Vergessen jedenfalls kann durchaus überlebenswichtig sein. Beispielsweise um ein Weiterleben nach einer traumatischen Erfahrung zu ermöglichen. In solchen Fällen spaltet unsere Psyche die Bedrohung dann oft vom eigenen Ich einfach ab. Die Seele speichert lediglich Fragmente als gesunde Reaktion auf ein krankes Erlebnis. Tauchen später trotzdem Erinnerungen auf, zeigt dies, dass unser Schutzpanzer durchlässig geworden ist. Fragt sich, was nun besser gewesen wäre: das Ganze weiter zu vergessen oder das Vergessen zu überwinden und sich zu erinnern?
Vergessen oder bewahren?
Jedenfalls: nicht jede Erinnerung gilt es zu bewahren.
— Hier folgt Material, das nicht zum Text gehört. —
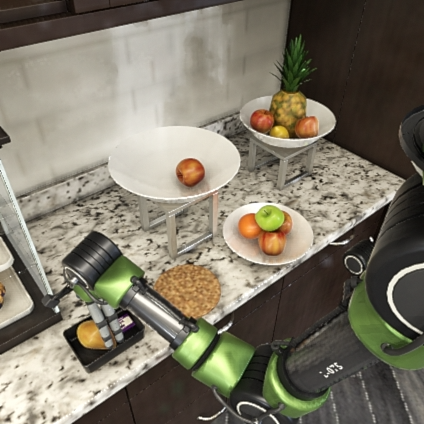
Sonst wäre kein Raum für Neues. Vergessen ist also „normal“, auch wenn wir es oft beklagen. Und erst das Vergessen ermöglichst uns das Dazu-Lernen. Das Ausblenden und Filtern in unserem Gehirn sind Bedingungen, um Raum für neue Aufmerksamkeit zu schaffen und um Neues zu abstrahieren. Erinnern und Vergessen ist also ein dynamischer, miteinander verbundener Prozess. Das Besondere bei uns Menschen ist nur, dass wir wissen, dass wir vergessen. Aber vielleicht gibt das uns auch die Chance mitzubestimmen, an was wir uns in Zukunft erinnern wollen und etwas dafür zu tun, dass es gute Erinnerungen sind.
Foto: Prospekt der Ausstellung
Dich werde ich jedenfalls nicht vergessen, liebe Hilde!